肝細胞がん多段階発がんにおけるWNTパスウェイ活性化メカニズムの解明

阐明肝细胞癌多步癌变过程中WNT通路激活机制

• 批准号: 21K08807
• 负责人: 緑川 泰
• 金额: $ 2.66万
• 依托单位: National Center of Neurology and Psychiatry
• 依托单位国家: 日本
• 项目类别: Grant-in-Aid for Scientific Research (C)
• 财政年份: 2021
• 资助国家: 日本
• 起止时间: 2021-04-01 至 2024-03-31
• 项目状态: 已结题
• 来源: https://kaken.nii.ac.jp/en/grant/KAKENHI-PROJECT-21K08807/
• 关键词: 肝細胞癌; WNTパスウェイ; ベータカテニン; E-カドヘリン; 細胞悪性度; 多段階発がん; 次世代シーケンサー

昨年度までに行ったシーケンスによる8種類の肝がん細胞株についてベータカテニンの遺伝子異常については以下の通りである。ベータカテニンmut:HepG2, Hep3B, PLC/PRF/5, HLEベータカテニンWT: Huh7, SH-Hep1CDH1を強制発現させるために現在まで以下の実験を遂行している。すなわちCDH1の転写領域全長（2,807bp）をpCDH-EF1-T2A-Puro（レンチウィルスベクター）にサブクローニングした。さらに上記のベータカテニンmut の各細胞株にトランスフェクションすることによりE-カドヘリンの発現を誘導し、48時間後に免疫染色によりE-カドヘリンの細胞膜への局在でトランスフェクションの効率については判定した。CDH1発現によるベータカテニンの核への移行の影響についても、免疫染色によりトランスフェクション前後の細胞株を比較検討を行い、高い高率でトランスフェクションが行われていることを確認した。CTNNB1 mut過剰発現についてもベータカテニンmutを有する細胞株HepG2よりCTNNB1の全長（3,488bp）をサブクローニングした後、トランスフェクションは上記の方法でベータカテニンWT細胞株に行った。さらにこれらのDNA導入した細胞株についてsiRNAによりCDH1をノックダウンすることによりカテニンの核への移行を確認する予定である。上記で作成した肝がん細胞について、今年度中にRNAシーケンスによりWNT下流遺伝子の発現レベルの 化、WNTパスウェイの活性化を確認する予定である。さらに、上記で作成した細胞株についてそれぞれカドヘリン発現の有無で細胞 殖能、細胞遊走能、細胞浸潤能などを比較し、肝がん細胞の 性化について比較検討する予定である。

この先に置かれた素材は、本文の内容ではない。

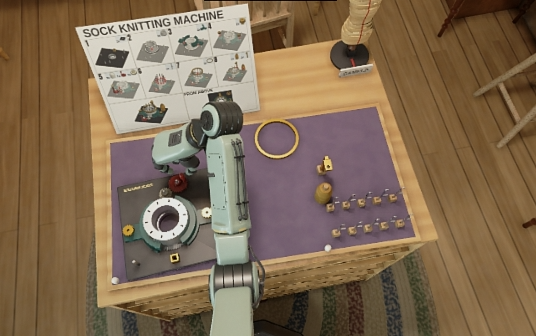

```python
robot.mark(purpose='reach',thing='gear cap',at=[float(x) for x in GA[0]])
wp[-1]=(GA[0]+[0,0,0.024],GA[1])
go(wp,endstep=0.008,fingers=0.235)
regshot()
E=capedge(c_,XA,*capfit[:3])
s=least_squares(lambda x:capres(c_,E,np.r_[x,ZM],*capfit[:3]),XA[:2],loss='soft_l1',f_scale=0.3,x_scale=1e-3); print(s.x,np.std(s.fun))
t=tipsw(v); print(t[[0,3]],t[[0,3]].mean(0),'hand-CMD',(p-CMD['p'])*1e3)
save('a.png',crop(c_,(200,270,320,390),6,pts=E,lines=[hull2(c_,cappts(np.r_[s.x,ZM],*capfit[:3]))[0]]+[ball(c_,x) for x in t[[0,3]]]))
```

根据截至去年的测序结果，8种肝癌细胞系中β-连环蛋白的遗传异常如下。迄今为止，我们已经进行了以下实验来强制表达β-连环蛋白突变：HepG2、Hep3B、PLC/PRF/5、HLE β-连环蛋白WT：Huh7、SH-Hep1CDH1。即，将CDH1的全长转录区（2,807bp）亚克隆到pCDH-EF1-T2A-Puro（慢病毒载体）中。此外，通过用上述β-连环蛋白突变体转染每个细胞系来诱导E-钙粘蛋白的表达，48小时后，通过免疫染色基于E-钙粘蛋白在细胞膜上的定位来确定转染效率。关于CDH1表达对β-catenin转位至细胞核的影响，我们使用免疫染色比较了转染前后的细胞系，并证实转染发生率很高。关于CTNNB1 mut过表达，从具有β-连环蛋白突变的细胞系HepG2中亚克隆全长CTNNB1（3,488 bp），然后使用上述方法转染到β-连环蛋白WT细胞系中。此外，我们计划通过在已引入这些 DNA 的细胞系中使用 siRNA 敲低 CDH1 来确认连环蛋白易位至细胞核。我们计划在本财年利用上述创建的肝癌细胞，利用RNA测序来确认WNT下游基因的表达水平以及WNT通路的激活。此外，我们计划根据钙粘蛋白表达的存在与否来比较上述创建的细胞系的细胞增殖、迁移和侵袭能力，并对肝癌细胞的性化进行比较研究。